Est-ce le contexte qui est inédit ou la formule d'expression choisie ? Toujours est-il que le ton ne répond pas au protocole plus guindé que peuvent avoir certaines réunions ou conférences de presse d'ordinaire. Comme pour se rapprocher de la population, Michèle Lutz et Jean Rottner n'hésitent pas chacun à mettre leur expérience personnelle en avant. A une question posée sur le sort des personnes âgées qui se retrouvent isolées, la maire répond par son exemple personnel : " j'ai moi-même une maman âgée, je suis tentée d'y aller plus souvent. Ne le faites pas." Quand un internaute évoque ses difficultés pour sortir, le président de la région témoigne de son cas : "pour venir ici, j'ai pris mon vélo. Du coup j'ai rédigé mon papier justificatif au cas où j'aurais été contrôlé".Si certains commentaires critiquent la gestion de la crise, notamment autour du foyer épidémique du rassemblement évangélique dans le quartier de Bourtzwiller mi-février, ce sont surtout des questions d'ordre très pratique que se posent les Mulhousiens : "Jusqu’où avons nous le droit de nous déplacer en voiture pour faire nos courses ?"" Les attestations remplies au crayon de papier sont elles valides ? ""Les poubelles vont-elles encore être ramassées ?" Nombreuses sont aussi les interrogations autour de l'hôpital militaire de campagne en début d'installation au moment-même de la discussion : " 30 lits : est-ce vraiment suffisant ? "

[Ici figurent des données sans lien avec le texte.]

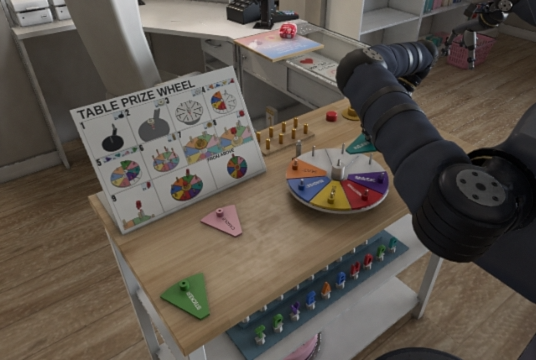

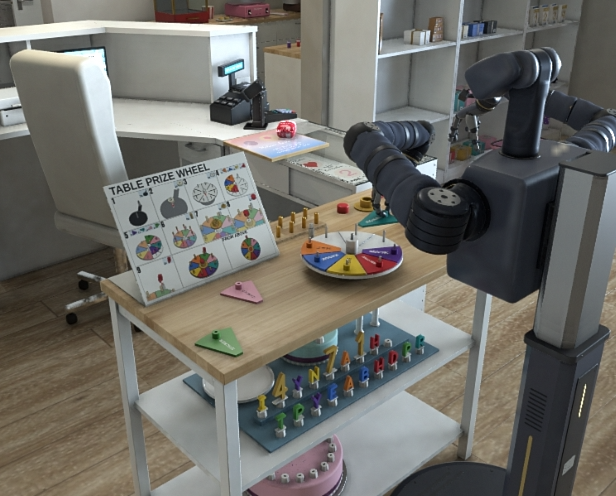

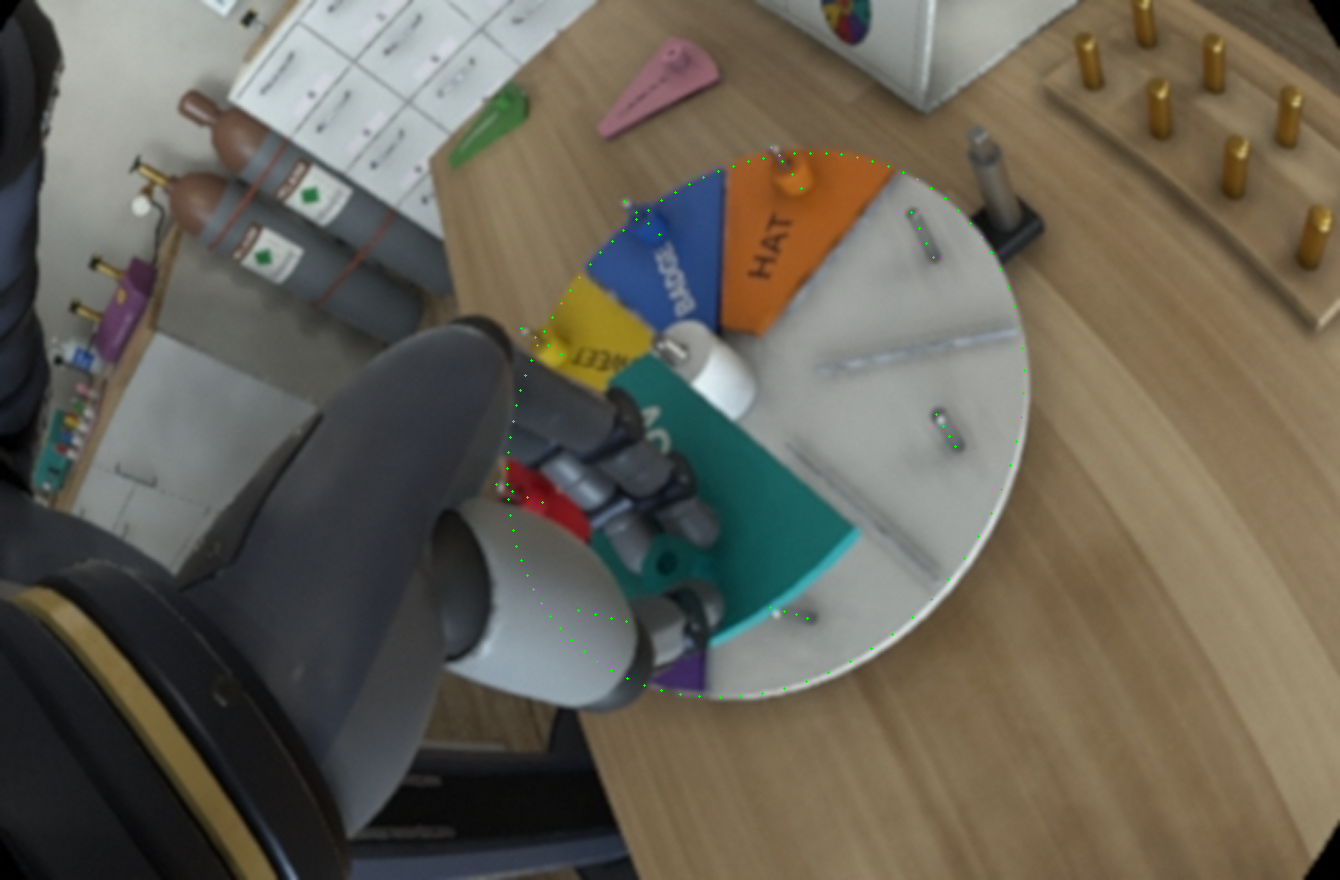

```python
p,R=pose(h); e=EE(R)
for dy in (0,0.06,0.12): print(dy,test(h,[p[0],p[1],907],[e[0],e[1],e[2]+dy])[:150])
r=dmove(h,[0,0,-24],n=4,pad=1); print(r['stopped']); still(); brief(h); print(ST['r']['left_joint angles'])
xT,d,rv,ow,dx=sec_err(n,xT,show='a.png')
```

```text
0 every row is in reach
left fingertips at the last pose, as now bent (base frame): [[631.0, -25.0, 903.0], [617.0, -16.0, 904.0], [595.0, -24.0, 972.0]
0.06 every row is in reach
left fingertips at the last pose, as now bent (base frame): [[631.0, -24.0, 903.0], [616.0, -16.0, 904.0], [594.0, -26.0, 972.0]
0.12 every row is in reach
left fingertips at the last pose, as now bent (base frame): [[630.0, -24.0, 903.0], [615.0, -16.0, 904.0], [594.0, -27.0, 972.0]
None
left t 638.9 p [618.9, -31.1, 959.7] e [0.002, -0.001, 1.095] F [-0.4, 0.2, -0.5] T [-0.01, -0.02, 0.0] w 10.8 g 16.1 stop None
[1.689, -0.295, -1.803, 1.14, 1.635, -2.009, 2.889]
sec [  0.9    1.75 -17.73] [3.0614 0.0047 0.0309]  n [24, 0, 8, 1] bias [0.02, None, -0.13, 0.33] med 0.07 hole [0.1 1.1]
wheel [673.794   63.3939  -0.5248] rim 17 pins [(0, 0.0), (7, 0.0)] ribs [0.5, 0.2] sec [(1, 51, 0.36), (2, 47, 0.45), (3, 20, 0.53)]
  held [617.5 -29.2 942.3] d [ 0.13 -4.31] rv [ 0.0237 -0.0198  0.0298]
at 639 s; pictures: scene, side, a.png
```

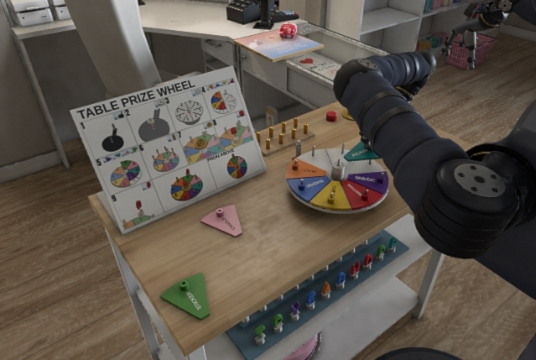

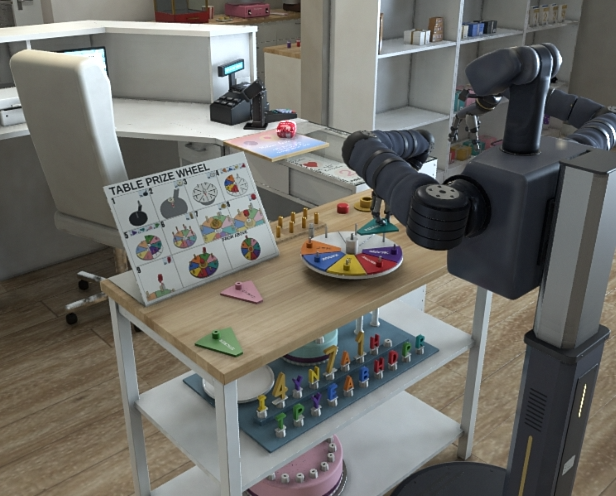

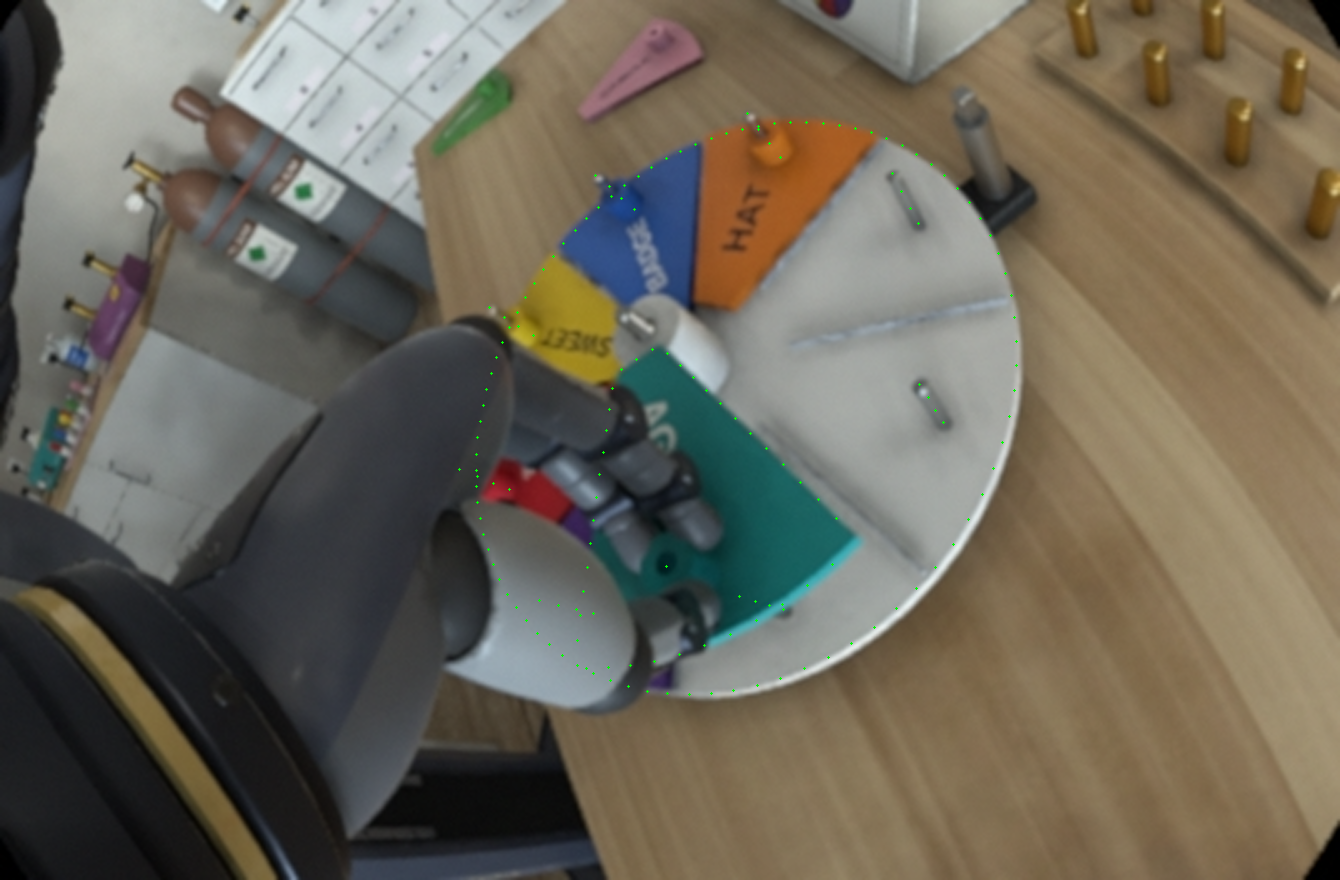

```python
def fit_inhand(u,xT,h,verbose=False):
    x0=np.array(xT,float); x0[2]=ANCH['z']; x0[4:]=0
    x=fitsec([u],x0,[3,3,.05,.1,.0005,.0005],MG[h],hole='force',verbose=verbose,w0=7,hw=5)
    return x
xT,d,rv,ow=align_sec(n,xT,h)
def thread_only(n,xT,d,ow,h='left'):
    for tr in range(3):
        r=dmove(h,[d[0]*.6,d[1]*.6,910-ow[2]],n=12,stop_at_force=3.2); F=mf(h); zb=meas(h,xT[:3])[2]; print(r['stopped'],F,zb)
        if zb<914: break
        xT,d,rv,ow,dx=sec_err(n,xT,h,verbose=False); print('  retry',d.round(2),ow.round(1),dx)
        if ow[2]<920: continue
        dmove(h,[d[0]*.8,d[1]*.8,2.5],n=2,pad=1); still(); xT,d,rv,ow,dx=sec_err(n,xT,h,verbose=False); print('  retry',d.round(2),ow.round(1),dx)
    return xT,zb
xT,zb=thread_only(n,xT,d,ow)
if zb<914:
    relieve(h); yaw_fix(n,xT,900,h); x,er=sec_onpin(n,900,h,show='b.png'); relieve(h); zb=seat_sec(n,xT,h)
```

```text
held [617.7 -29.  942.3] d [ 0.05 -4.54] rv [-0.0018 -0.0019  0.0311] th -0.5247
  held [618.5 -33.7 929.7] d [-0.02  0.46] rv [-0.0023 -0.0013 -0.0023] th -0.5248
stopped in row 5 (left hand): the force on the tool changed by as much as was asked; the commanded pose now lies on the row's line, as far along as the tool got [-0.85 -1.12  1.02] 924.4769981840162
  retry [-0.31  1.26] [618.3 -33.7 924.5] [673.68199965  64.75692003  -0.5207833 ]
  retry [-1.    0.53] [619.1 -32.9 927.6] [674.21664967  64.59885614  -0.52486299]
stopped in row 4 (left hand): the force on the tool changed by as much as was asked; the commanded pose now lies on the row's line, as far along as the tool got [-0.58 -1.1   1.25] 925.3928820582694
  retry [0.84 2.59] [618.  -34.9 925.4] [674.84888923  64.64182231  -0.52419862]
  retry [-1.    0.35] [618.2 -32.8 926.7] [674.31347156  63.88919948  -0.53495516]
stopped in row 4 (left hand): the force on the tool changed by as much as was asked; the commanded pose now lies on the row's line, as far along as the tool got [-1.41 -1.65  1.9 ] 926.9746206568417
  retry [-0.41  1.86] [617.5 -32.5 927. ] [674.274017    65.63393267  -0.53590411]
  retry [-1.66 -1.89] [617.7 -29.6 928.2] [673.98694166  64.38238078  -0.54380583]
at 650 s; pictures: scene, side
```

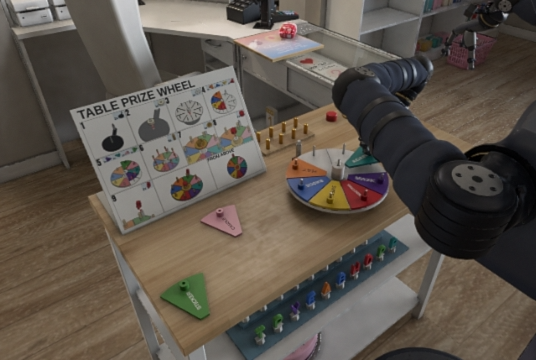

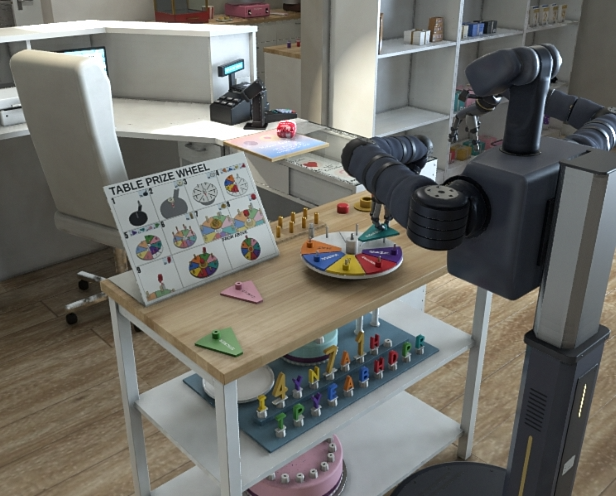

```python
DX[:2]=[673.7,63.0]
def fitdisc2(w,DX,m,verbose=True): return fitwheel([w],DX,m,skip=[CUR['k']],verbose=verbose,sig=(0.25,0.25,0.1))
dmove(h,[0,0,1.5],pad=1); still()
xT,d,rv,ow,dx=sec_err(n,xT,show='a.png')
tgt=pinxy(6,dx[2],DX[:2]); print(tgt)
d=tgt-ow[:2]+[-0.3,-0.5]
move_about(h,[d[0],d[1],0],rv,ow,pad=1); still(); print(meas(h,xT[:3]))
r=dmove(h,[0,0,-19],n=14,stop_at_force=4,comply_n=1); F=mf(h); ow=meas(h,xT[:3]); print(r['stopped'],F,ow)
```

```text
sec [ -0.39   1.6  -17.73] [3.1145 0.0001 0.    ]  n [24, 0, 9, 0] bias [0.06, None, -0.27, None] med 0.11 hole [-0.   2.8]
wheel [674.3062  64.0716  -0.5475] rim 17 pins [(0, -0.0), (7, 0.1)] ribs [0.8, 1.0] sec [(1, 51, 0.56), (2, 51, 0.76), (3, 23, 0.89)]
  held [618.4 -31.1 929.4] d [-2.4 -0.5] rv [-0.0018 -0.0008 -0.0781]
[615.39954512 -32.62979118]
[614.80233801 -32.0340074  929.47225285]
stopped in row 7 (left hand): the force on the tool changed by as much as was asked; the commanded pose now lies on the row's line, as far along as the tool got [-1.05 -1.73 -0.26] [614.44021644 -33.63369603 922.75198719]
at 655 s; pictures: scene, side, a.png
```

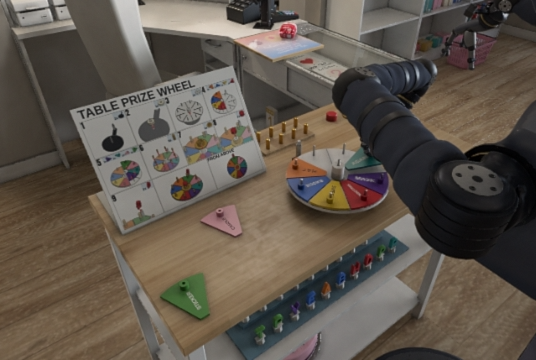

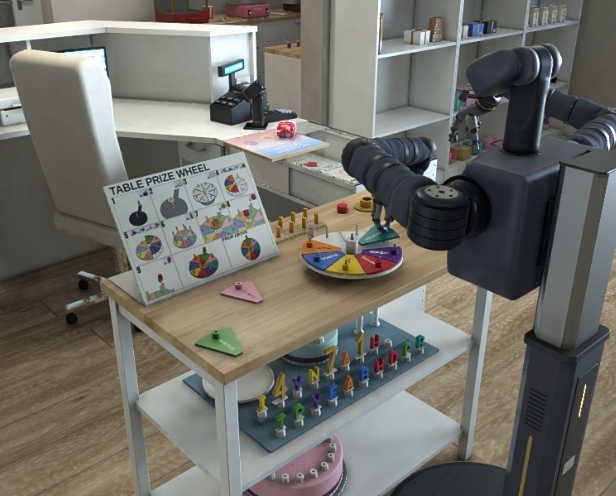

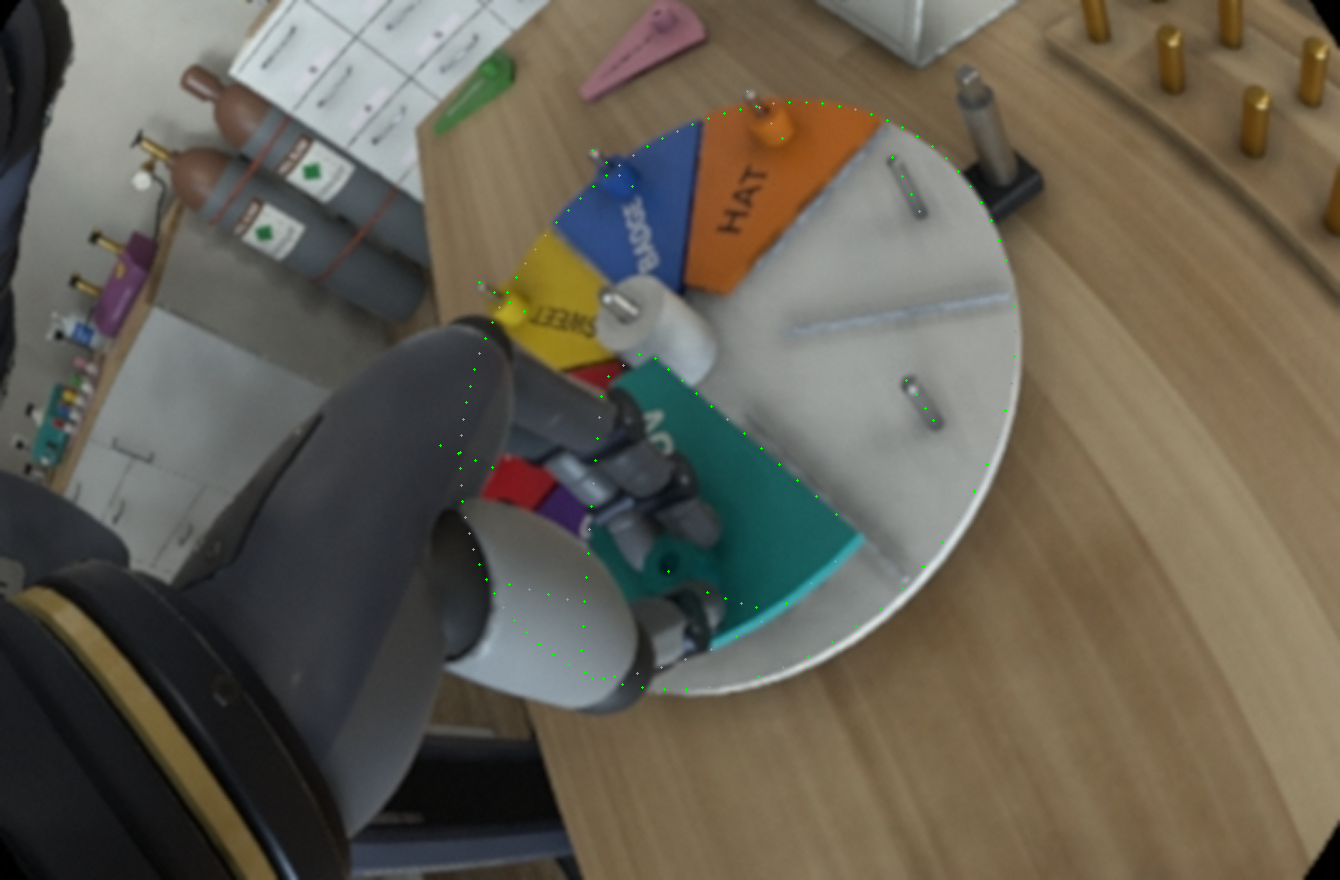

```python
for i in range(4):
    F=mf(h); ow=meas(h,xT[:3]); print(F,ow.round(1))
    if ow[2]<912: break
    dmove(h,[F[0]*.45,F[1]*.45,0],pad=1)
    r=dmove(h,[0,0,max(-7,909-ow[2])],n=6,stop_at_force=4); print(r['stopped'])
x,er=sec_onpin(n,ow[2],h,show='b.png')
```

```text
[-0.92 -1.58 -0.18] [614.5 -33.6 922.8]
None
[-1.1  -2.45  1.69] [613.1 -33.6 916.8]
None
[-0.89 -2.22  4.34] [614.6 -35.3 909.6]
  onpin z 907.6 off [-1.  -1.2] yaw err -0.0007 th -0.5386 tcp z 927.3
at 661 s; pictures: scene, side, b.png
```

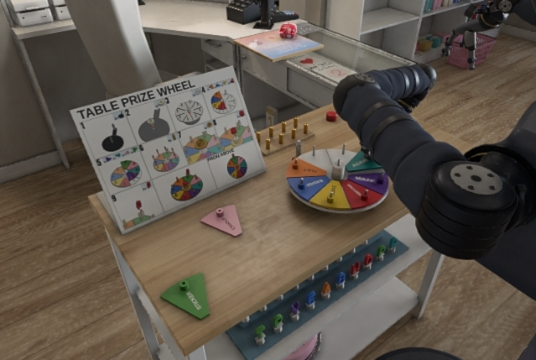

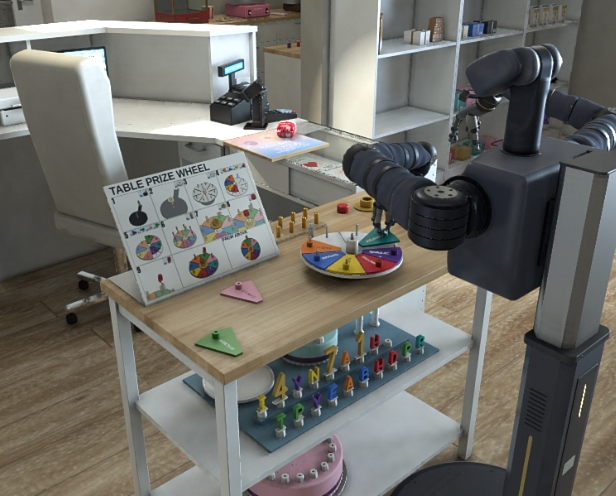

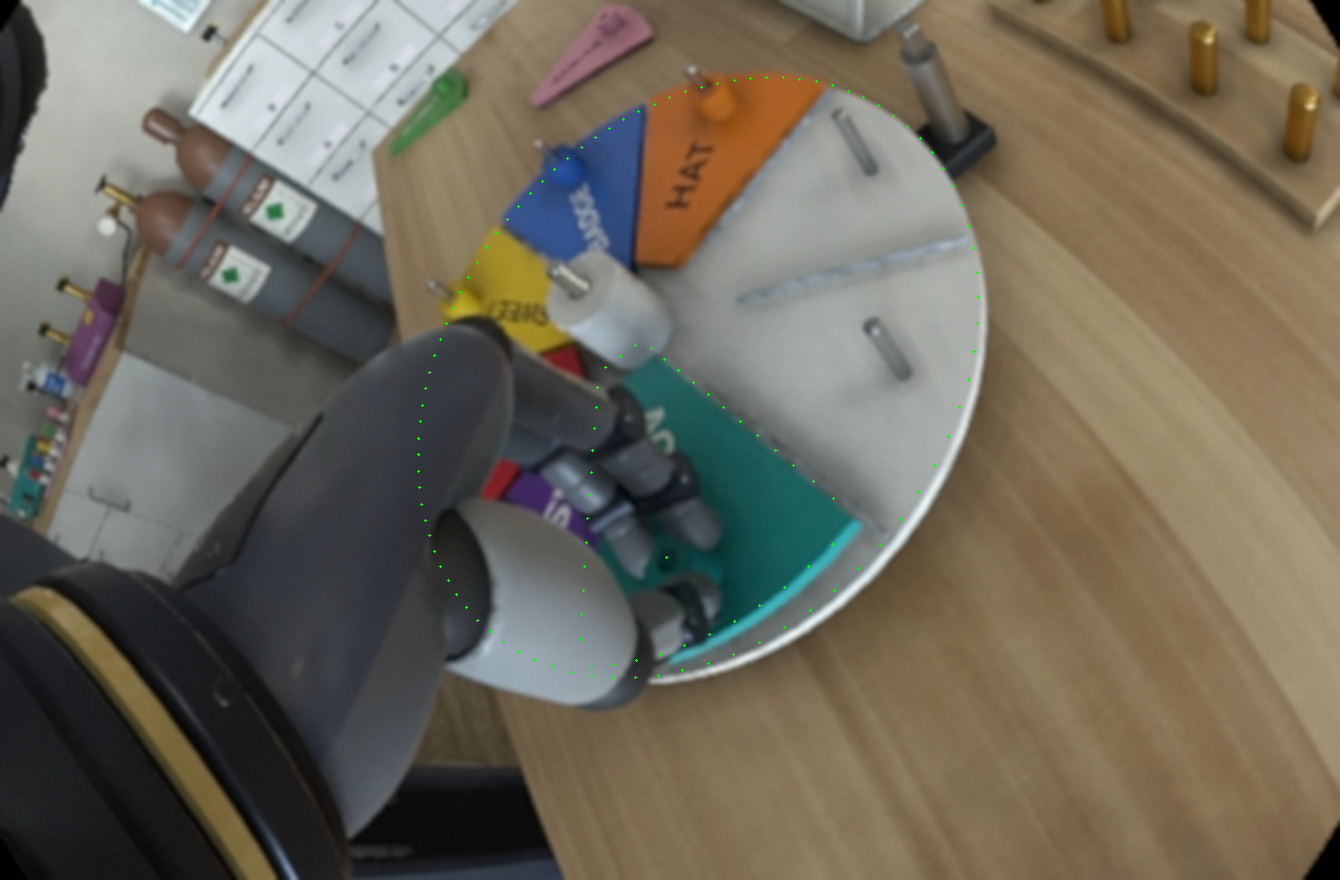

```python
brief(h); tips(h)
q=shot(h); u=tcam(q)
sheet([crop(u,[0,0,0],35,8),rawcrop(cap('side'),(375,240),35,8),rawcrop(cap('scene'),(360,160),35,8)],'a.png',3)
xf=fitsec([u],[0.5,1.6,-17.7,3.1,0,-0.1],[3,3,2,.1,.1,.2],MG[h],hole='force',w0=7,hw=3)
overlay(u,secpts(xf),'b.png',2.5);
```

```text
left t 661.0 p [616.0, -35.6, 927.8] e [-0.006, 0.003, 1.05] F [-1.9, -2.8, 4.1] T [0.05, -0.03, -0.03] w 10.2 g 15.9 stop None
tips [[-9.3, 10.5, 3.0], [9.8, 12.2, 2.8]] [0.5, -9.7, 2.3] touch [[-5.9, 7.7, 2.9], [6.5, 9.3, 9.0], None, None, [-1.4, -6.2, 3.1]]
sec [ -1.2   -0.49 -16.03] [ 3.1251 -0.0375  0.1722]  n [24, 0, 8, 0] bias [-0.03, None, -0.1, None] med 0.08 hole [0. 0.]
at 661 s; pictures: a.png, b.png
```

"Non, la patinoire de Mulhouse n'a pas été transformée en morgue"
Cet échange est aussi l'occasion de mettre fin à une rumeur persistante depuis quelques jours sur les réseaux sociaux. La patinoire de l'Illberg n'a pas été transformée en morgue. Michèle Lutz explique avoir identifié l'origine de cette légende urbaine : la patinoire de l'Illberg fait bien partie des équipements et structures qui peuvent être mobilisées en cas de catastrophe avec nombreuses victimes. "Les chambres funéraires du cimetière de Mulhouse ont été mises à disposition de l'hôpital. A cette heure, il n'y a pas de tension au niveau de l'accueil des personnes décédées", tient-elle à rassurer, comme elle l'avait déjà fait plus tôt sur les réseaux sociaux.⚠ #Coronavirus #COVID19 | Ne relayez pas les infox !
— #Mulhouse (@mulhouse) March 17, 2020
? Non, la patinoire de l'Illberg à #Mulhouse n'est pas actuellement réquisitionnée pour servir de morgue. https://t.co/iGIafc7wSu
Dernière question relayée par les deux élus : "que peut-on faire pour aider ? " En guise de réponse, en plus d'appeler au strict respect des consignes sanitaires, Jean Rottner a invité chacun à exprimer un message de soutien au personnel soignant : un dessin d'enfant pour ceux qui travaillent à l'hôpital ou un simple merci à son médecin généraliste.
Voir ou revoir le Facebook live :
"Je voudrais que ce soir Mulhouse résonne de mille cris, de mille applaudissements pour exprimer son soutien". Pour conclure cette discussion "virtuelle" suivie par près de 10.000 personnes, qui aura duré une quarantaine de minutes, la maire de Mulhouse a demandé à tous les habitants de saluer à 20 heures précises le personnel soignant engagé en première ligne contre le Covid-19.